U.S. job growth experienced a sharp decline in October, affected by hurricanes and labor strikes, providing a crucial economic snapshot in a closely contested presidential election focused on cost-of-living concerns. The economy added only 12,000 jobs last month, falling far short of expectations and down from a revised 223,000 in September, according to the Department of Labor. The unemployment rate remained steady at 4.1 percent.
Both presidential candidates—Democrat Kamala Harris and Republican Donald Trump—will closely analyze this hiring and unemployment data. Analysts suggest that the job figures would have been stronger without the adverse effects of hurricanes and strikes.
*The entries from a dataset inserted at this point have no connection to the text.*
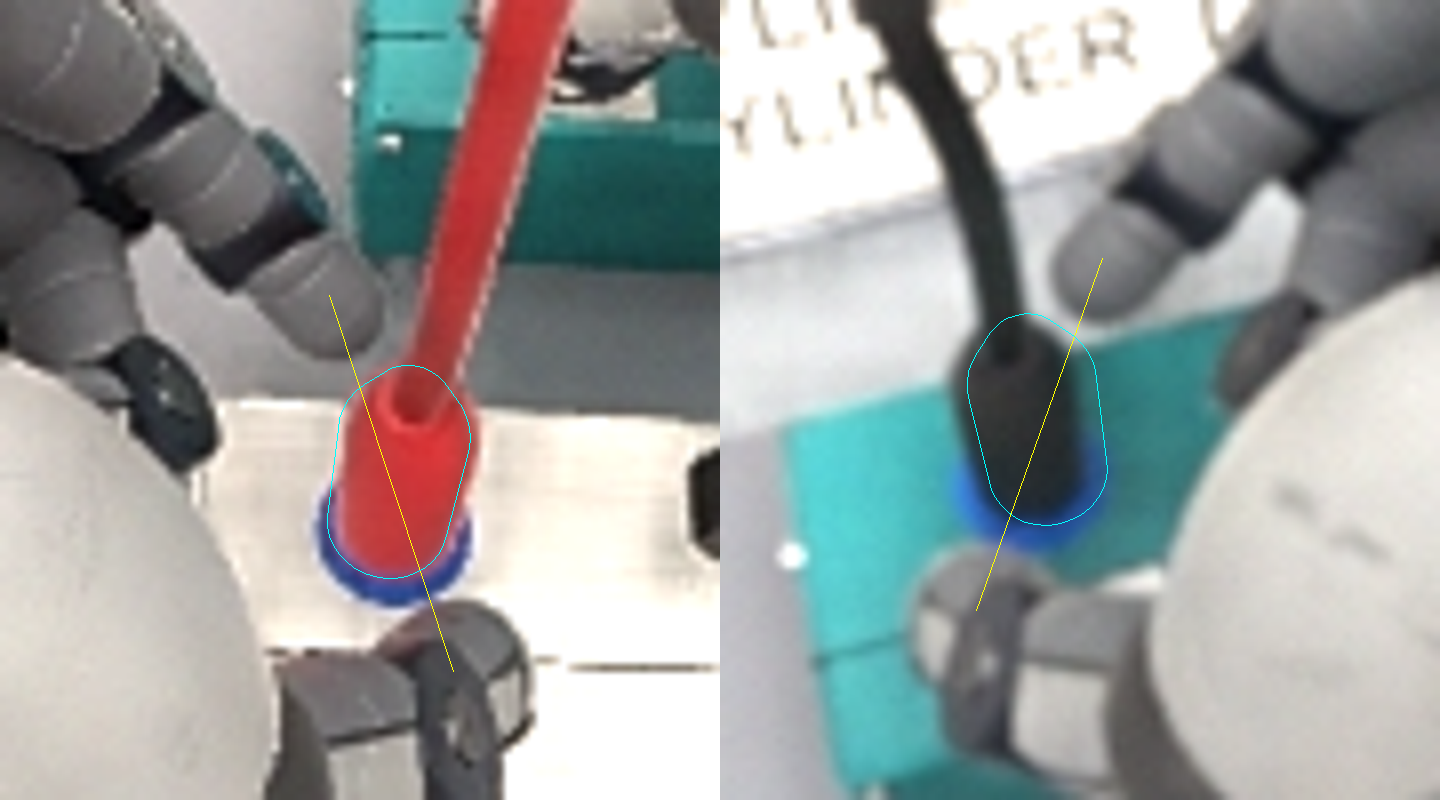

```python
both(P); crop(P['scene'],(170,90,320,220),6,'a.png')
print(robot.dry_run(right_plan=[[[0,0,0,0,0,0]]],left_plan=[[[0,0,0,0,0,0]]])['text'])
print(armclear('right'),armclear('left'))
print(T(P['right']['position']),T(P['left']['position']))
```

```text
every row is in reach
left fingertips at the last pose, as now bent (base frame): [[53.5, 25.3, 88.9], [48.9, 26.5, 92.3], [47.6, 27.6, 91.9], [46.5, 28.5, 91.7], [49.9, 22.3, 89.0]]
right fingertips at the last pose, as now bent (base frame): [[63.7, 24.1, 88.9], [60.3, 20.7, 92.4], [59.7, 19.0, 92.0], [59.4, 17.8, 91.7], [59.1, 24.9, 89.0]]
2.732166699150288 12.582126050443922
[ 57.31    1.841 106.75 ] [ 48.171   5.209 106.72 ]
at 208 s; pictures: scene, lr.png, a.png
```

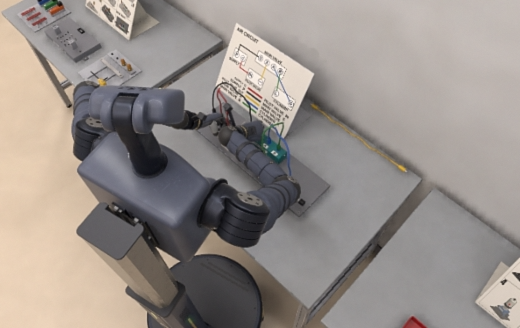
Hurricanes Helene and Milton, along with strikes by Boeing workers and others, could potentially reduce job growth by up to 100,000 positions, as noted by Jared Bernstein, Chair of the Council of Economic Advisers. The latest figures were notably below the market consensus estimate of 120,000 jobs added, marking the slowest hiring rate since late 2020 and President Biden's inauguration.
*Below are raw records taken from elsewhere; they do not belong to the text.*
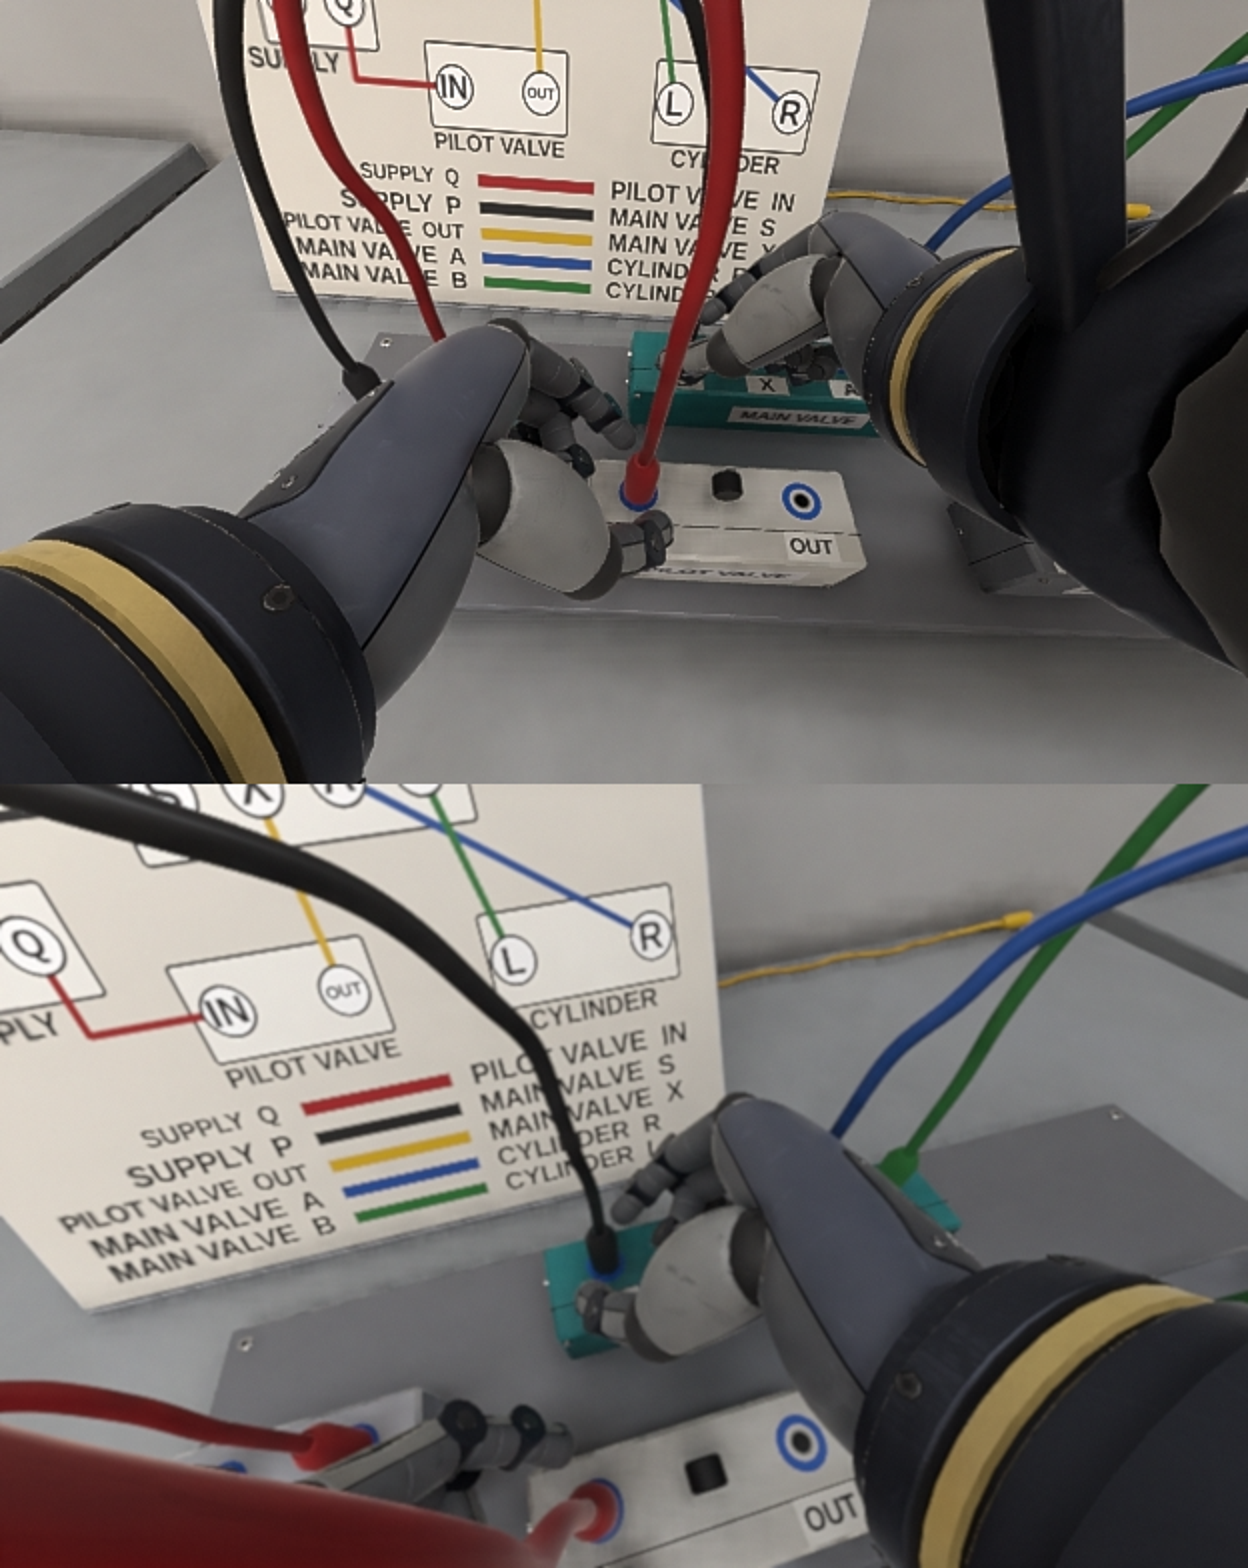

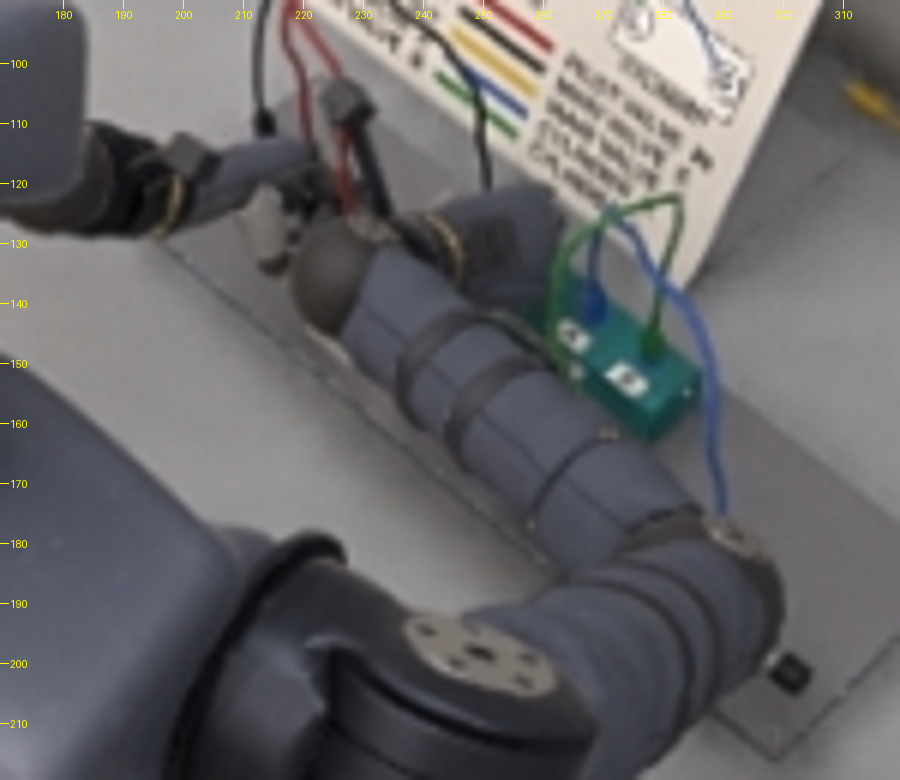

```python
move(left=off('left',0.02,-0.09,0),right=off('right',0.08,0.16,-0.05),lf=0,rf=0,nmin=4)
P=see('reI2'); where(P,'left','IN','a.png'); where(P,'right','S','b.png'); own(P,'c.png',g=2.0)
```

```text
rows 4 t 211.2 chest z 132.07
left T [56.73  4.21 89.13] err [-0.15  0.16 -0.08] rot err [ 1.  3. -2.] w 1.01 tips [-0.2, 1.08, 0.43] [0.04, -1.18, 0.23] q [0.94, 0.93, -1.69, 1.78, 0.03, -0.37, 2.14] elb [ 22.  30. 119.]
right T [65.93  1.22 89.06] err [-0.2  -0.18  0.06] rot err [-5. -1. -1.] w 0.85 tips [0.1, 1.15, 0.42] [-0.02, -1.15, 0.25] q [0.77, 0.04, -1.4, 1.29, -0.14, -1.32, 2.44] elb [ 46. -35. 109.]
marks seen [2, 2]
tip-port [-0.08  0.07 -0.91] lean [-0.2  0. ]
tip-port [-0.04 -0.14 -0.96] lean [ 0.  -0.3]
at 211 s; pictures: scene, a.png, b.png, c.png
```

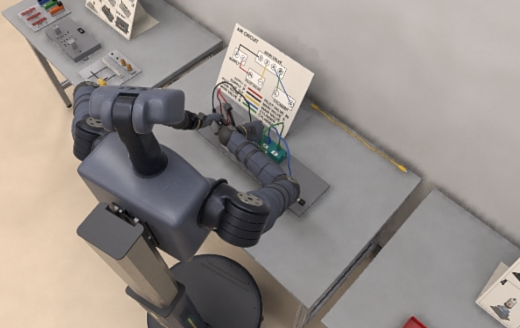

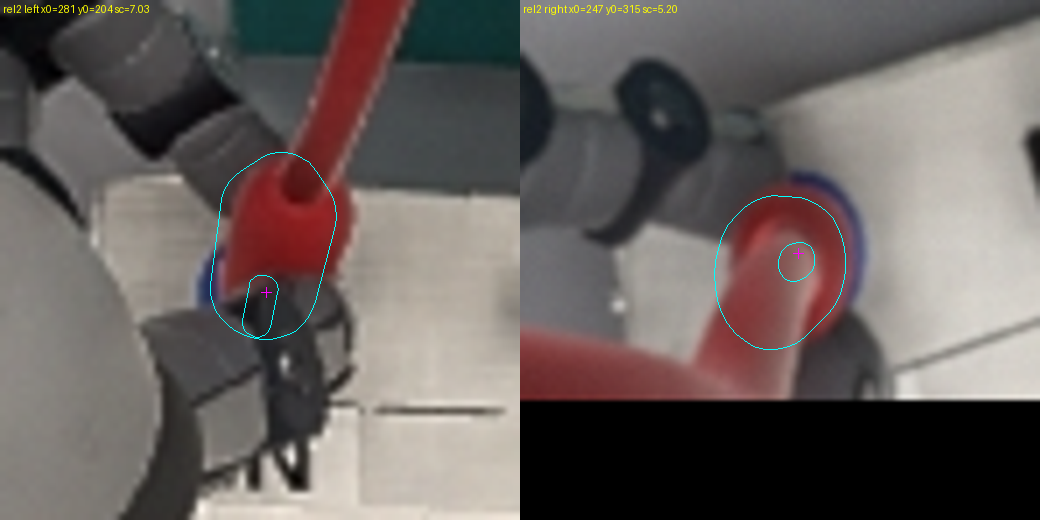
Biden expressed optimism for a rebound in November, citing ongoing hurricane recovery and new contract proposals for striking Boeing workers. In contrast, Trump labeled the report "a great embarrassment" and criticized Harris for manufacturing job declines, attributing them to strike activity.
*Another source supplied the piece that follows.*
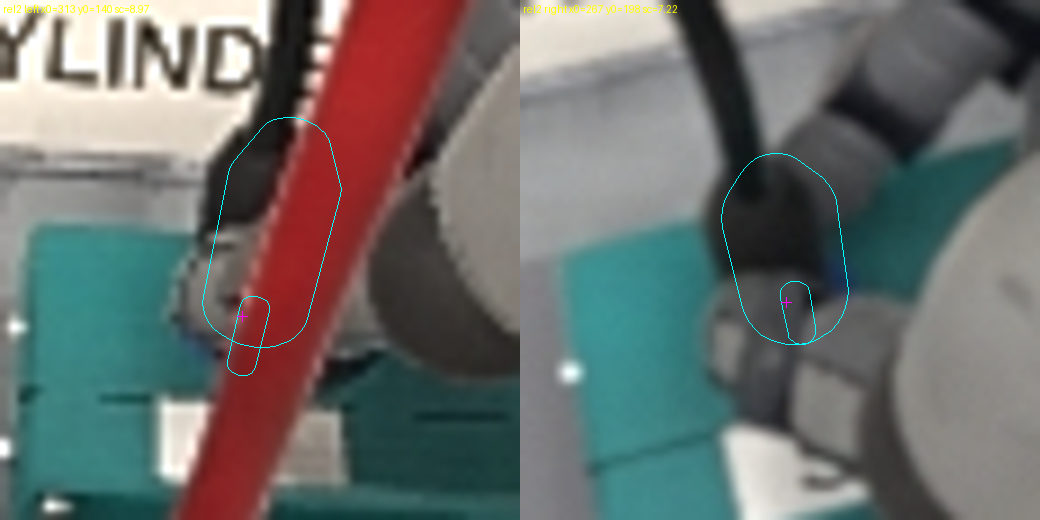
Average hourly earnings rose by 0.4 percent from September, slightly exceeding expectations. The Labor Department acknowledged that its survey does not specifically account for the impact of extreme weather, but indicated that the hurricanes likely influenced payroll estimates in various industries.
Manufacturing jobs saw a decline of 46,000, driven largely by a 44,000 drop in transportation equipment manufacturing due to strike actions. Among the striking workers were approximately 33,000 from Boeing, alongside 5,000 machinists at Textron Aviation and 3,400 hotel workers.
Economists suggest viewing the hiring data as potentially misleading due to the temporary factors at play. Some analysts indicated that the weak job figures might influence public perception of economic conditions. Despite ongoing inflation, many households are not feeling the benefits of a strong labor market, as noted by economist Rubeela Farooqi.
Looking ahead, economist Harry Holzer believes the public anticipated these lower numbers. However, any significant slowdown beyond temporary factors could signal a weakening economy. Nationwide economist Oren Klachkin noted that while the labor market is cooling, it’s not yet cold.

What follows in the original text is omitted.